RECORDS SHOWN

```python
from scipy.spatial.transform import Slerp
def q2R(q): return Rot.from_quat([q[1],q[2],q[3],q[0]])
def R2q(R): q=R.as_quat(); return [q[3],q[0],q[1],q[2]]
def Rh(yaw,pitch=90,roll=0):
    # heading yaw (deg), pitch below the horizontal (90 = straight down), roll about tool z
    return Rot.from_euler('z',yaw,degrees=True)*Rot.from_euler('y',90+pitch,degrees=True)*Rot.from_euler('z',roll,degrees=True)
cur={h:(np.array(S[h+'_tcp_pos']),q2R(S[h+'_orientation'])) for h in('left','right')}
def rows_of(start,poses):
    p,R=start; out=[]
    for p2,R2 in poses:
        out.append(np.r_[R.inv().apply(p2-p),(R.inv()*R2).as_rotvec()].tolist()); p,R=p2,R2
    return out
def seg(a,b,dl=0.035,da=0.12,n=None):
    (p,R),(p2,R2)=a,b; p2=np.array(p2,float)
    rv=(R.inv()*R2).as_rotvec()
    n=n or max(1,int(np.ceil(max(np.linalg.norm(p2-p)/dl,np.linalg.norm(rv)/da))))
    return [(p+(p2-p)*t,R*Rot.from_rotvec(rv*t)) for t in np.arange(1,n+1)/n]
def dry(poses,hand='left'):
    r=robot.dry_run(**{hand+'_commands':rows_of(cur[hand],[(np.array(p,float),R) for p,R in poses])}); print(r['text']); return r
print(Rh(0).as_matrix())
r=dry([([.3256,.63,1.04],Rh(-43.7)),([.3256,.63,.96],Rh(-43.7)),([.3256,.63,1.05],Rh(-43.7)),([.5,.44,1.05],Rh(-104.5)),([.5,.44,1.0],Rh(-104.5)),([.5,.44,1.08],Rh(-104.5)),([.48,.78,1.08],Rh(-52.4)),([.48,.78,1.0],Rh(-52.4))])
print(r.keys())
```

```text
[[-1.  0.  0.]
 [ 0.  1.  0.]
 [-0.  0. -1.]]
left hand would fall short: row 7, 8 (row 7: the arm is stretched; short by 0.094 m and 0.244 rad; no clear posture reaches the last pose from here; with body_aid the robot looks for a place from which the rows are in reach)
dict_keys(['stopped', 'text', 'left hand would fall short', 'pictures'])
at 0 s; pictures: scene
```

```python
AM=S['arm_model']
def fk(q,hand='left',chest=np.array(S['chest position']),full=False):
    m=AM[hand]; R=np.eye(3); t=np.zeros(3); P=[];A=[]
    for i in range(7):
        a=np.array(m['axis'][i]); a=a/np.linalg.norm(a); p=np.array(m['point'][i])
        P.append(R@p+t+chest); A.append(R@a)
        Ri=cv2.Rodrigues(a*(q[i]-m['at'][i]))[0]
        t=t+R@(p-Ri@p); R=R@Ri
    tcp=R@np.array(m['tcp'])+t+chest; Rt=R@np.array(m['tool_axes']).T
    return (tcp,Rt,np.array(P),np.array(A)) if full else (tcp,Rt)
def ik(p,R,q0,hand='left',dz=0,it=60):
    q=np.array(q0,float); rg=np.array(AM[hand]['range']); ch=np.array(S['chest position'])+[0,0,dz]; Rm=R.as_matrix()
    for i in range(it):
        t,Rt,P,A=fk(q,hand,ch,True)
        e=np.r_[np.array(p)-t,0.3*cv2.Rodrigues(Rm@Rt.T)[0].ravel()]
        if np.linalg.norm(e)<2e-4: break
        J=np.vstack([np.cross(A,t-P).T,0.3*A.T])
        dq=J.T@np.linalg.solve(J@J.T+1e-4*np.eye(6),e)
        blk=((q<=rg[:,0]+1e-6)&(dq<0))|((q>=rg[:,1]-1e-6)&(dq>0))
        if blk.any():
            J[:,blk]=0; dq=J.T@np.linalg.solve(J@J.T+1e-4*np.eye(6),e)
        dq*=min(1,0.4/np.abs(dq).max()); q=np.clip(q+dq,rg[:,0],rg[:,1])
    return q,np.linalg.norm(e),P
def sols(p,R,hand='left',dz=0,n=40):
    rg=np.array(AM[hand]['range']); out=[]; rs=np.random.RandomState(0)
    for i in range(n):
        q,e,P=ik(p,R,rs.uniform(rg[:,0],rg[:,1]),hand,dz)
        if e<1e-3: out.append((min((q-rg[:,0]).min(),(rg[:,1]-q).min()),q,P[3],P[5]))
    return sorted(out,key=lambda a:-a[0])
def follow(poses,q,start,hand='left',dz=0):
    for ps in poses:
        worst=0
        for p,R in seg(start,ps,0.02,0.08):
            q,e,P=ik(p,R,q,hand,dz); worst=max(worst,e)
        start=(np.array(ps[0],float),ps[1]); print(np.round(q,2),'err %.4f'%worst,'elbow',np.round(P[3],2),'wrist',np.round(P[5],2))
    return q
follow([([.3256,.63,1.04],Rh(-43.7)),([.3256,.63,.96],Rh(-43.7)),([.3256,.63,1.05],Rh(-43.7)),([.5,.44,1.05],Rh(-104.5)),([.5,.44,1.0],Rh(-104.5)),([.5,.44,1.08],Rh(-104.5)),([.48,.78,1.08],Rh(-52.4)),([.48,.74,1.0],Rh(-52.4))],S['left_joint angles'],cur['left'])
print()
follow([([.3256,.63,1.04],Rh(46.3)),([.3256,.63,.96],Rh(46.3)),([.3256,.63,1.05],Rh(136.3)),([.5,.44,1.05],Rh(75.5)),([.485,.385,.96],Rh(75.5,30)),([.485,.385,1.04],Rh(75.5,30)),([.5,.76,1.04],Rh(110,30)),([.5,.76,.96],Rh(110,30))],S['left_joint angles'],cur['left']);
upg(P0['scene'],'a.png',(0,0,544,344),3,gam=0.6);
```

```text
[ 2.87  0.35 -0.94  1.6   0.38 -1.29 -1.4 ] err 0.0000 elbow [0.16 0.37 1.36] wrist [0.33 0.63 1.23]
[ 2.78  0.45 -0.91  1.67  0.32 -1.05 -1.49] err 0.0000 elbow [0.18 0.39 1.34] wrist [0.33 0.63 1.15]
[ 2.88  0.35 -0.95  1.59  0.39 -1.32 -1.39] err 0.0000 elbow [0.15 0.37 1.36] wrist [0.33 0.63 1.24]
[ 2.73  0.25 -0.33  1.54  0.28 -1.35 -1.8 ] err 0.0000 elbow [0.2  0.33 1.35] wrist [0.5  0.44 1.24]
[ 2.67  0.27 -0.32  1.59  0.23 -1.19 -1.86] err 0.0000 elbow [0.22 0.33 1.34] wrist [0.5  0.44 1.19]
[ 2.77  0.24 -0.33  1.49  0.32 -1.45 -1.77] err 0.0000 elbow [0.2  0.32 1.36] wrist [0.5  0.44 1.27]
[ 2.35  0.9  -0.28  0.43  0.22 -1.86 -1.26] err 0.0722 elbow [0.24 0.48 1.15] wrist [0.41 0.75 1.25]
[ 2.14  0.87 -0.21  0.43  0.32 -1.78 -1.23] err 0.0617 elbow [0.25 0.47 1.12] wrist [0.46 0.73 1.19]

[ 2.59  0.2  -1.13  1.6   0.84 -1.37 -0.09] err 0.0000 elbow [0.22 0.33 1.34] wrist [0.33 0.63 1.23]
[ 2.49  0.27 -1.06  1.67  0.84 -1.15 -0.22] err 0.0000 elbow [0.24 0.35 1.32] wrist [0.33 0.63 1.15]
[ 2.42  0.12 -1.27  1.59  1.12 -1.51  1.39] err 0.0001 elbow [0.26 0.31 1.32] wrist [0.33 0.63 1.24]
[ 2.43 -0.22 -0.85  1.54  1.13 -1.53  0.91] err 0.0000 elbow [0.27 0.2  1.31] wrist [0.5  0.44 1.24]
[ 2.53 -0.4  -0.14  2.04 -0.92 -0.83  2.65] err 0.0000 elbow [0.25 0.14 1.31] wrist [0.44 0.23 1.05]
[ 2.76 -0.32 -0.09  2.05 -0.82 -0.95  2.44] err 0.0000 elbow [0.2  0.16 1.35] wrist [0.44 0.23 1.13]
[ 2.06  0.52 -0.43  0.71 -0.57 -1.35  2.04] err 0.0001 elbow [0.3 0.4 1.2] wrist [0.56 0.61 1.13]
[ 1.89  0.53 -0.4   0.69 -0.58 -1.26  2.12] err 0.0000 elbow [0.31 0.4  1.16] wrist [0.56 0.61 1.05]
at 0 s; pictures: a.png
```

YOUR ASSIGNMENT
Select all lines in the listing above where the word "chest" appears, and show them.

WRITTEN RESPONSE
def fk(q,hand='left',chest=np.array(S['chest position']),full=False):
        P.append(R@p+t+chest); A.append(R@a)
    tcp=R@np.array(m['tcp'])+t+chest; Rt=R@np.array(m['tool_axes']).T
    q=np.array(q0,float); rg=np.array(AM[hand]['range']); ch=np.array(S['chest position'])+[0,0,dz]; Rm=R.as_matrix()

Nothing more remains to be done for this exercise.